Localization of IFI16 and cGAS in HSV-infected cells. (A) HFF cells were mock-infected or infected with HSV-1 7134 virus (MOI = 10). Cells were fixed at 24 hpi, and cells on the edge of viral plaques were imaged by IFI16 and ICP8 staining. (B) Human foreskin fibroblasts were mock-infected or infected with WT HSV-1 at an MOI of 100 in the presence or absence of 100 μg/mL CHX. Cells were fixed and stained at 2.5 hpi for IFI16 and cGAS. (Magnification: 63×.)

Fig. 7.

Contribution of cellular signaling components to innate immune responses to transfected DNA. (A) Kinetics of innate transcriptional responses to transfected DNA. HFF cells were transfected with 200 ng of plasmid DNA, and total RNA was harvested and analyzed by qRT-PCR at the indicated time points. Values were normalized to cellular GAPDH and are plotted as a fold-induction over a DNA-negative Lipofectamine LTX control. (B and C) Kinetics of innate transcriptional responses in cGAS- or IFI16-depleted cells transfected with plasmid DNA (200 ng) (B) or infected with HSV-1 d109 (MOI = 3) (C). (D) cGAMP activity. siRNA-depleted cells were transfected as in B, and cGAMP was harvested at 24 hpt and assayed on reporter HFF cells.
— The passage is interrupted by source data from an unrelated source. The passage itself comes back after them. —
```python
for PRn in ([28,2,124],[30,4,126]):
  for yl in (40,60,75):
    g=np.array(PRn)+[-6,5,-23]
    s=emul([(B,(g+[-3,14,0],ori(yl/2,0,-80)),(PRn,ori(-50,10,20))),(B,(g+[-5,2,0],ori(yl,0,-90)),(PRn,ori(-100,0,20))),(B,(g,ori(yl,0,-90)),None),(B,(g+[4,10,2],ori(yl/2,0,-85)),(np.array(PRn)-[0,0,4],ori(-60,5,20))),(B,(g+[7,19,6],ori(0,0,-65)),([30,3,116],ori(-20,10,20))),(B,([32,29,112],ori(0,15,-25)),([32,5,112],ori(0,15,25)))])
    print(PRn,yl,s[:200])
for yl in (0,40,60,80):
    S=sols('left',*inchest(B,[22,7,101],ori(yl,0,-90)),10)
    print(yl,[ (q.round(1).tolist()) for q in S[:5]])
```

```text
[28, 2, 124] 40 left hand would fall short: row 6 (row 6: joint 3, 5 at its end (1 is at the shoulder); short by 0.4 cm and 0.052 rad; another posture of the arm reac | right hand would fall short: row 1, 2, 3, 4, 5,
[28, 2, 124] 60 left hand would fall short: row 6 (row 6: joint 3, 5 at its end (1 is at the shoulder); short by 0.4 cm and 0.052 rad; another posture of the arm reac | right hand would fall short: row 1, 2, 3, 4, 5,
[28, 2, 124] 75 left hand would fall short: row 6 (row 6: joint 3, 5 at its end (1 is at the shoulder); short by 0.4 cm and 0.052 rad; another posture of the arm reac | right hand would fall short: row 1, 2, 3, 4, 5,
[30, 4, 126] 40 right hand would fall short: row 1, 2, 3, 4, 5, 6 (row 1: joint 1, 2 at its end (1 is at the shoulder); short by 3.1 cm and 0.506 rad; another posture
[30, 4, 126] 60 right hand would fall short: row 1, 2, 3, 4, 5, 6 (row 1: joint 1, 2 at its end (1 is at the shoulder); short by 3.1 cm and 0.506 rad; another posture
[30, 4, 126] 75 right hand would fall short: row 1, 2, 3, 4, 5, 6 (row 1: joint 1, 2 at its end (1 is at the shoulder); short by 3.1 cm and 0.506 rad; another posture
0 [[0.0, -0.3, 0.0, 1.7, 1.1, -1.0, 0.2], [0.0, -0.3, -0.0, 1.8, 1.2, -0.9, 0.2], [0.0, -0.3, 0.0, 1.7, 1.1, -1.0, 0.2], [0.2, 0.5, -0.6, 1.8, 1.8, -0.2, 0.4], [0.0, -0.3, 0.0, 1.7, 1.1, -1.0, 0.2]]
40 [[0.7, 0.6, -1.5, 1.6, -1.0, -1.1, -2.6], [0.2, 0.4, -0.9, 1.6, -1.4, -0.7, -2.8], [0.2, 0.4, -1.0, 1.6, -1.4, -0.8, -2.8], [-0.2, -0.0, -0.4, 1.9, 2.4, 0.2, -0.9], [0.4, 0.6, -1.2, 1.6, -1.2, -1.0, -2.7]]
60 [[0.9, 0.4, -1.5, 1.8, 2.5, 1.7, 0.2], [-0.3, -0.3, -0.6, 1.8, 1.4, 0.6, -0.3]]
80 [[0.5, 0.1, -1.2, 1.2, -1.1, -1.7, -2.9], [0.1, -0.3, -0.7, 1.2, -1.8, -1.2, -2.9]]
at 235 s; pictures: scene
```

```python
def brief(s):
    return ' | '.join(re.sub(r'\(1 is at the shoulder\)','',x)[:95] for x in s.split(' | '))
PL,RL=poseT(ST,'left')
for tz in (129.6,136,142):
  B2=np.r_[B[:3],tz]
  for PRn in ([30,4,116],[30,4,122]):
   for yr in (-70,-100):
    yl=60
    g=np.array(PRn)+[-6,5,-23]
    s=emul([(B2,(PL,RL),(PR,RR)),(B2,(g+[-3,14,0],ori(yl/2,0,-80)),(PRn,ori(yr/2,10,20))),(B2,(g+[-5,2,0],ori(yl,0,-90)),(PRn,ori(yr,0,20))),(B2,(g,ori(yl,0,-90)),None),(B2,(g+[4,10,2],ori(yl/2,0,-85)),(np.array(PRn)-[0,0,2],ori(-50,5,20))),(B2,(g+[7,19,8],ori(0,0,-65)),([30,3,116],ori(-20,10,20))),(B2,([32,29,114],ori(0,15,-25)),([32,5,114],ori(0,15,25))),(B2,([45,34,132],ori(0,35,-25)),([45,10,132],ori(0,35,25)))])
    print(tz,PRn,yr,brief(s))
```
ISG54 and IFNβ mRNA induction were measured in reporter cells at 6 h posttreatment by qRT-PCR. *P < 0.05, **P < 0.01, ***P < 0.001.

Fig. 8.

Model of the distinct roles of IFI16 and cGAS in sensing nuclear herpesviral or transfected DNA. Following HSV-1 infection (Left), IFI16 senses HSV-1 viral DNA in the nucleus and promotes downstream signaling to activate IFNβ expression. cGAS indirectly activates signaling by promoting IFI16 stability. During DNA transfection (Right), cGAS initially senses transfected DNA (1) followed by IFI16-dependent sensing (2).